There are serious drawbacks in all of the above approaches. For example, the first and second require formation of a vertical pillar or Si bar at a thickness of 10 nm and it is difficult to reach this dimension with good thickness control and prevent Reactive Ion Etching (RIE) damage. While in the vertical case (first), it is difficult to make a low series resistance contact to the source/drain terminal which is buried under the pillar. In the lateral case (second), the device width is limited by the Si bar height. In the third case, thickness control and top/bottom gate self-alignment are major problems. In the fourth case, the control over the gate length is poor, and the two gates are electrically connected and must be made of the same material.
A co-pending application by, K. K. Chan, G. M. Cohen, Y. Taur, H. S. P. Wong, entitle “Self-Aligned Double-Gate MOSFET by Selective Epitaxy and Silicon Wafer Bonding Techniques”, Ser. No. 09/272,297, filed Mar. 19, 1999 (hereinafter “Chan”) incorporated herein by reference, utilizes a method for the fabrication of a double-gate MOSFET structure with both top and bottom gates self-aligned to the channel region. The process circumvents most of the problems discussed above.
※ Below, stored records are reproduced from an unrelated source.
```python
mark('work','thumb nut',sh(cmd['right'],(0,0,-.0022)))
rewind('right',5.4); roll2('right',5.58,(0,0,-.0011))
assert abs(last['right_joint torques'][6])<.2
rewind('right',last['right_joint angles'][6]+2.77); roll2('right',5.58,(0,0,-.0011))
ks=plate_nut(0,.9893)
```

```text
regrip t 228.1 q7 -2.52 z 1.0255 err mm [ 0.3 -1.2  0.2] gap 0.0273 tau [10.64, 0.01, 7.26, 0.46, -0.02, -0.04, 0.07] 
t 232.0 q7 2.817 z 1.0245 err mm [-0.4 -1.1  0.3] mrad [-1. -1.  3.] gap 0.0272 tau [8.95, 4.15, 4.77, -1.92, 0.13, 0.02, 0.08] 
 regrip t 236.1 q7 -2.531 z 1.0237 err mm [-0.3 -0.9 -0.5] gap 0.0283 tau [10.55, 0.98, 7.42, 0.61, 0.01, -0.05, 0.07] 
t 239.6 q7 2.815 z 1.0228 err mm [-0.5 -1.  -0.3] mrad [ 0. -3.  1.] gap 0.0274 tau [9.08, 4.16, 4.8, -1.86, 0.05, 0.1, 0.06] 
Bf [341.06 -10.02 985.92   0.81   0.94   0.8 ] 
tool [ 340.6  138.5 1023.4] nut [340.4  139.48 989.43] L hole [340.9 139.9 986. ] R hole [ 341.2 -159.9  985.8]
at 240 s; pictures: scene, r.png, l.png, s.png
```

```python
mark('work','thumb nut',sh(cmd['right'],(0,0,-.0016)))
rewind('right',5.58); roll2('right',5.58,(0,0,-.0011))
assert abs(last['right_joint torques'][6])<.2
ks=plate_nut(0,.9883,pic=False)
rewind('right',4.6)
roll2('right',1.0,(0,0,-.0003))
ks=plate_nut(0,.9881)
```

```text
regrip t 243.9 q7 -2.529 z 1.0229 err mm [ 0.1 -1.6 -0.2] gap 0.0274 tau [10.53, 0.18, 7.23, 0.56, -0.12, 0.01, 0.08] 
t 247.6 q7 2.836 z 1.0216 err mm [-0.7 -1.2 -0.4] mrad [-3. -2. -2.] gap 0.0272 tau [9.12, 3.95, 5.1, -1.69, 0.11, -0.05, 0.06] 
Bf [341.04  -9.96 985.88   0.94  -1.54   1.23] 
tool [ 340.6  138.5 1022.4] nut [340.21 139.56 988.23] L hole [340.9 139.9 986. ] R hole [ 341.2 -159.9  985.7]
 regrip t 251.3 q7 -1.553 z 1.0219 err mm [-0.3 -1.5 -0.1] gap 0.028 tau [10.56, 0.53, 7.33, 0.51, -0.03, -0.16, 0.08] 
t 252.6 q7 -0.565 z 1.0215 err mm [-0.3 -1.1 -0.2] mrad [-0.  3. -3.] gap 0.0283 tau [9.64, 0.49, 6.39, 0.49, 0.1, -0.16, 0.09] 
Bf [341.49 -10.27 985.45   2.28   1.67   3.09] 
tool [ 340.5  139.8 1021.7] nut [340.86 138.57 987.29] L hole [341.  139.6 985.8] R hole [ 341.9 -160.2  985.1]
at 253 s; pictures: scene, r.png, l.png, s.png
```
Yet, the top and bottom gates are still physically connected. This occurs because the gate material is deposited in one processing step as an “all-around the channel” gate.
This may not be desirable in some applications for the following reasons. First, from the circuit design point of view, two electrically separated gates are preferable. Second, the bottom gate and top gate are essentially made of the same material, thus only a symmetric DG-MOSFET may be fabricated. Asymmetric DG-MOSFET in which the bottom gate material is different than the top gate cannot be realized.
Chan discloses forming an “all-around the channel” gate by forming a suspended silicon bridge (the channel) followed by the deposition of the gate material conformally around it. To obtain a good threshold voltage control, the channel thickness should be thinned down to 3–5 nm. It is not clear if such thin bridges can be processed with a high enough yield. Thus, this may impose a limitation on the process suggested in Chan.
Thus, there is a need for a self-aligning DG-MOSFET that is formed by depositing the top and bottom gates independently. Such a structure would produce many advantages. For example, the independent formation of the gates permits the gates to be electrically separated; to be made of varying materials and thickness, and to provide a structure that is planarized, making it easier to connect the device. In addition, there is a need for a DG-MOSFET which permits the formation of a very thin channel.
SUMMARY OF THE INVENTION
It is, therefore, an object of the present invention to provide a structure and method for manufacturing a double-gate integrated circuit which includes forming a laminated structure having a channel layer and first insulating layers on each side of the channel layer, forming openings in the laminated structure, forming drain and source regions in the openings, removing portions of the laminated structure to leave a first portion of the channel layer exposed, forming a first gate dielectric layer on the channel layer, forming a first gate electrode on the first gate dielectric layer, removing portions of the laminated structure to leave a second portion of the channel layer exposed, forming a second gate dielectric layer on the channel layer, forming a second gate electrode on the second gate dielectric layer, doping the drain and source regions, using self-aligned ion implantation, wherein the first gate electrode and the second gate electrode are formed independently of each other.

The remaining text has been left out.